How can I reduce the effects of alcohol on my sleep?

  • Moderation: Many people can still enjoy coffee AND get good sleep by following a few basic guidelines. Get your caffeine fix in before 2 pm (or 6 hours before bed) to avoid the lingering anti-sleep effects of caffeine. Limit your daily intake to 250- 400 mg to reduce any health risks. 
  • Pair it with L-Theanine: L-theanine is an amino acid found in tea leaves. On its own, it improves focus and reduces stress. Taking a dose of 50 mg of L-Theanine with 100 mg of caffeine can significantly improve attention and cognitive performance, better than just coffee alone. This powerful little supplement is easy to take and boosts coffee’s good effects while reducing your stress response. 
  • Rethink your definition: Coffee may masquerade as a delicious treat, but it should really be viewed as a supplement. It may help to think of it as a performance-enhancing substance that you don’t need to keep dosing all day (no matter how good lattes taste).  
  • Don’t drink coffee first thing in the morning: Your body has a natural system that wakes you up in the morning by pumping you up with energy-boosting hormones like cortisol. Drinking coffee within the first 90 minutes of waking up can blunt the stimulating effects of coffee and lead to increased tolerance to caffeine. Time your coffee breaks for late morning and right after lunch when cortisol is generally lower.
  • Watch your intake: Caffeine is often snuck into treats like dark chocolate, pain relievers, and sodas. Even decaf has 15 to 30% of the caffeine dose of a regular cup of coffee. 

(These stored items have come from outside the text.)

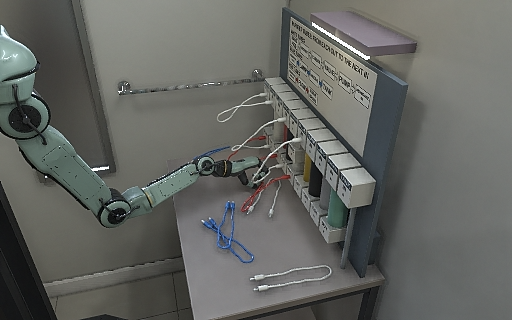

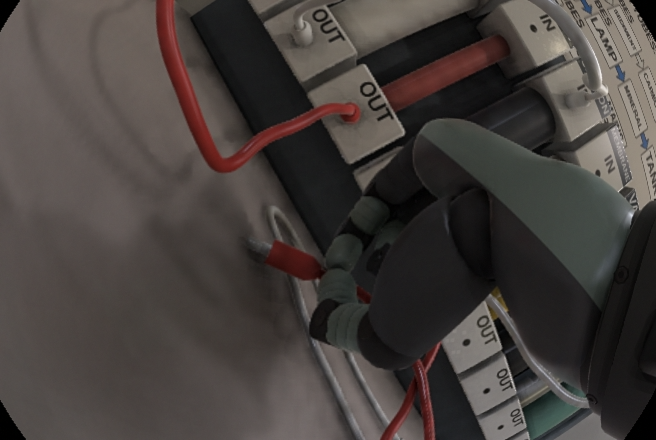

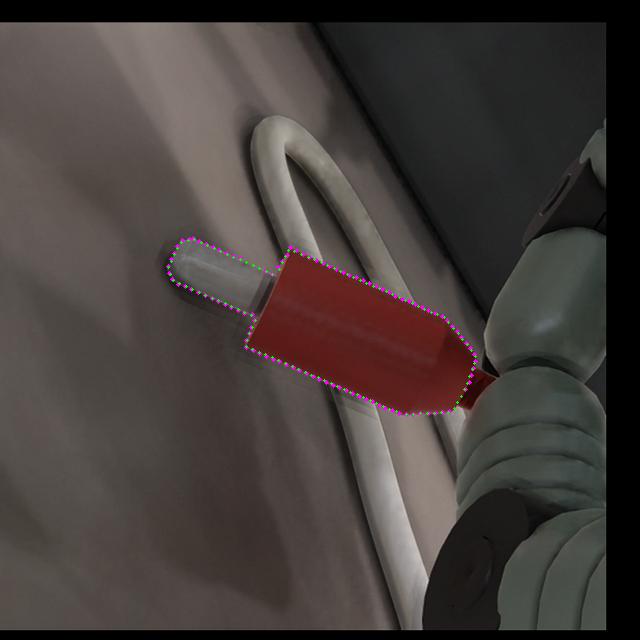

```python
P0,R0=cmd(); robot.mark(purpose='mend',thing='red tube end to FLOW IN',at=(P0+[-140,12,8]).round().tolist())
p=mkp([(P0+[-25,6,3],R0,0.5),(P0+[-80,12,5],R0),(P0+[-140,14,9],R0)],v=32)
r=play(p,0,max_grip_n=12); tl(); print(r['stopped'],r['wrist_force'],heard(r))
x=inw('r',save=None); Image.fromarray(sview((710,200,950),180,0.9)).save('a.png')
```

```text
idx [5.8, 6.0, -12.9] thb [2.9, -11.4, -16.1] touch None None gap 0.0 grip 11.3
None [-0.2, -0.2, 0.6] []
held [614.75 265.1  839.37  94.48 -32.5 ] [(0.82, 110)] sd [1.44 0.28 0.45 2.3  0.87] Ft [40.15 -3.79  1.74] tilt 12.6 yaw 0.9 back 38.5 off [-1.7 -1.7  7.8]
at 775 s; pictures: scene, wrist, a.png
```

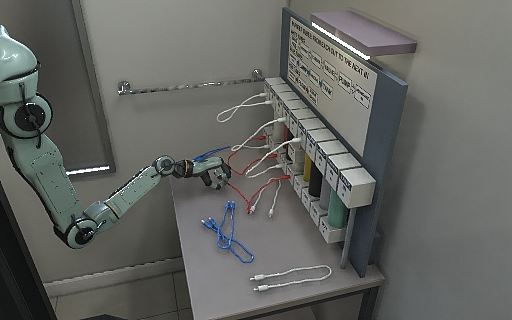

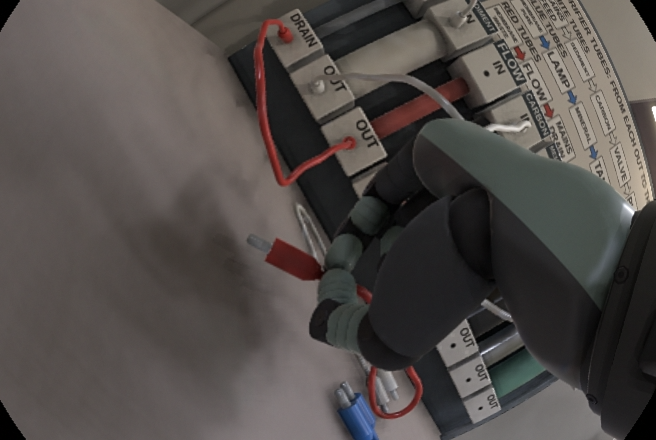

I can really handle my caffeine, will it affect MY sleep?

Even though it’s common to build up a tolerance to caffeine’s stimulating effects, this does not mean it won’t disrupt sleep. Continuous exposure to caffeine disrupts our internal clocks which can lead to sleep problems. People who have built up a tolerance to caffeine often drink more, which ultimately leads to an increase in side-effects. You can reduce these effects by using caffeine intermittently, taking tolerance breaks, or halving your intake every other day. 

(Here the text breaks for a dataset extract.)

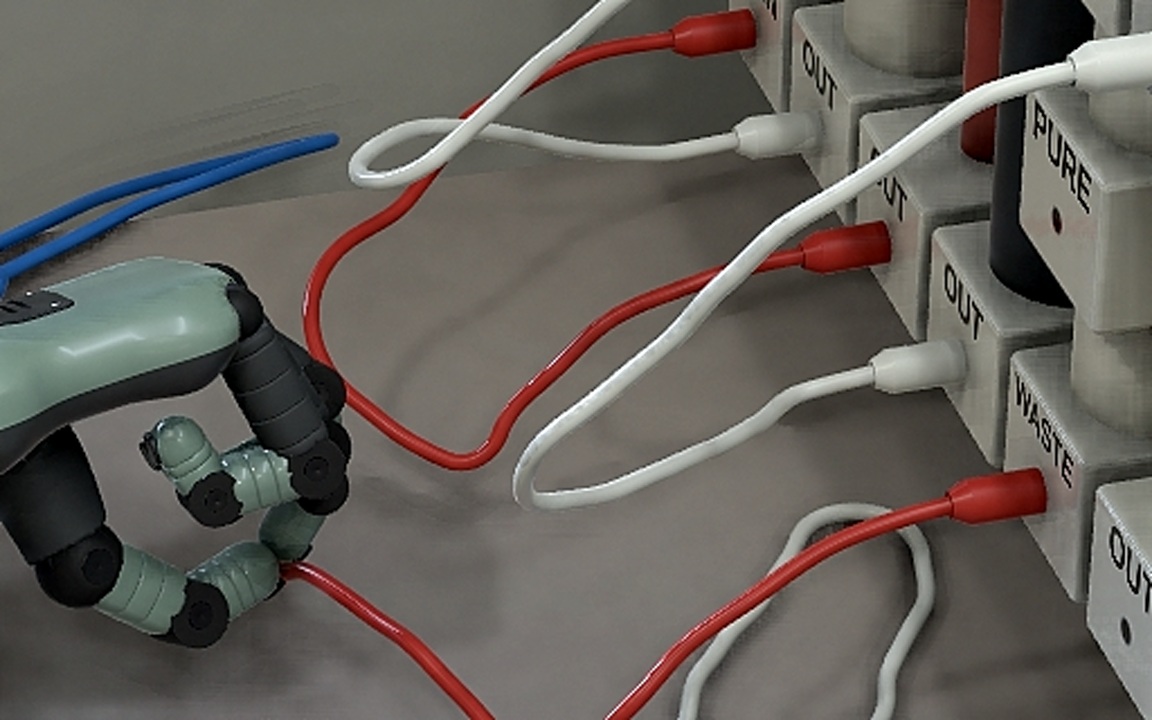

Bottom line: Stick with moderation and don’t have coffee six hours before bedtime to avoid unwanted sleep disruptions. 

ACTIONS:
To reduce the negative impact of caffeine on sleep: 
• No caffeine for 6 hours before bedtime.
• Take coffee with L-theanine to boost focus and reduce stress.
• Have your first cup 90 minutes after waking up for optimal stimulating effects.